Executive produced and directed by long-time Muppets performer Bill Barretta, Muppets Now is the latest evolution in the Muppets' approach to entertaining for today’s generation. The show’s overall aesthetic has all the familiarities of the YouTube and social media generation, but the bits themselves are pure old-school Muppet energy. "Okey Dokey Kookin" with The Swedish Chef, "Mup Close and Personal," "Lifestyle with Miss Piggy," "Muppet Labs," and more showcase their talents, but also mix up the expected with new slants or approaches. And all of it feels like the spirit of Muppet creator, Jim Henson, has been retained.

Uncle Deadly and Pepe the Prawn Muppets Now

While Barretta never worked with Henson, he did start officially with the Muppets shortly after Henson’s passing in 1990 and has since taken on the mantle of performing some of his characters like Rowlf the Dog, The Swedish Chef, Dr. Teeth, and others. “Fortunately, I met Brian Henson when I was 17 years old. We were friends,” Barretta tells SYFY WIRE. “We worked in a theme park and we stayed in contact over the years. But when Jim passed away, we reconnected again. And there was clearly a feeling and an approach to Jim's work that was contagious. The people that he brought around him thrived on it and just loved being a part of that bubble of creating. And so I was around these people who clearly have this spirit about them.”

The Muppet performers have a long legacy of staying with the characters over films, series, commercials, and shorts. Barretta’s going on 30 years, while Dave Goelz — who still performs Gonzo and Boober Fraggle, amongst others — has logged 45 years of Muppet miles. Barretta says their tight-knit community of performers is key in retaining Henson’s spirit throughout. 

“I think I learned through them a sense of who Jim was, even though I never got to work with him,” he explains. “I met him twice, but it's really what he passed on to all these other performers that you fit in that group. I've been fortunate in that I've learned a lot from each and how they approach things, but it all has the same root to it. And I think that's Jim's heart.”

Barretta says they made sure Jim's heart was infused in Muppets Now, along with the sense of fun that comes with their unscripted approach to the show. “I think the atmosphere of play and that all ideas and suggestions are valuable and valid was something that Jim loved to do as well,” he says. “[Jim] was open to any good idea. So, I really wanted [this] to be a very collaborative experience between the writers and the directors and the performers and the Muppet studio folks who were coming in, just making it feel very collaborative.
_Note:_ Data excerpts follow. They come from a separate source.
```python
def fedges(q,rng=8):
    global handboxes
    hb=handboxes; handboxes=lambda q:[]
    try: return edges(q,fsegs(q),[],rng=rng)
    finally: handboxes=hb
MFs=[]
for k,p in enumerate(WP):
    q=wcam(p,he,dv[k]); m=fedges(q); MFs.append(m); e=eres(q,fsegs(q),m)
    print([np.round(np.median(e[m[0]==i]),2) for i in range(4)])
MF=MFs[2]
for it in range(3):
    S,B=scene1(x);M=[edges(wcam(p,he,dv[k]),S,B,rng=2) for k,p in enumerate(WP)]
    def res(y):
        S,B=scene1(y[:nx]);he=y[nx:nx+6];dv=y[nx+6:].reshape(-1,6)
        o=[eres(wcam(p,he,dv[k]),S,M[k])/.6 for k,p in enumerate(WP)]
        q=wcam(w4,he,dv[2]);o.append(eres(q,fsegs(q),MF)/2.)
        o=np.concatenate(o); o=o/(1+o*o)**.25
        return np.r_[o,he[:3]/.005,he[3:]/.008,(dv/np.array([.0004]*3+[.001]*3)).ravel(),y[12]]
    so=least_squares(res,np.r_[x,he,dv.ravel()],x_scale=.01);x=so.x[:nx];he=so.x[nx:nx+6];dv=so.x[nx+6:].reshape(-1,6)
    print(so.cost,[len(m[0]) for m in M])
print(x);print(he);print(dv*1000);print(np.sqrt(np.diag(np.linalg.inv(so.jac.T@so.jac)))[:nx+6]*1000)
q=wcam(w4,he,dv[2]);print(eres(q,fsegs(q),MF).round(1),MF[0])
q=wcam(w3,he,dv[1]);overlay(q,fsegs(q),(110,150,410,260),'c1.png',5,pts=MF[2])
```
And so, when people feel like we're moving into a 'new era' now — whatever that means — and that this is a 'new way,' I just think if you stay true to who the characters are, then the characters grow themselves, as we do. They're always growing and changing, but there's a little path that we all walk along that we know when you go too far and when you don't.”

Muppets Now Swedish Chef

Barretta says he’s very proud of what they’ve put forth in Muppets Now, and that the show is arriving at a time when everyone around the globe really needs what the Muppets have always provided so masterfully: lightness, fun, and wit.  

Asked to pick favorites, he offers, “Well, my favorite new character is Joe the lawyer. And I'm going to say that there are some really great moments in the 'Mup Close and Personal' segments. But it is hard to pick because, to be perfectly honest, there are some of the shows that, let's say we did four to six segments of each segment, so maybe my second one of the 'Okey Dokey Kookin'' is not my favorite, but I love a few things that happened in that one. So it's a mixed bag of all kinds of crazy, silly things that happen. And I think they each have a lot of fun in them. We’re all just so stupid... the good stupid.”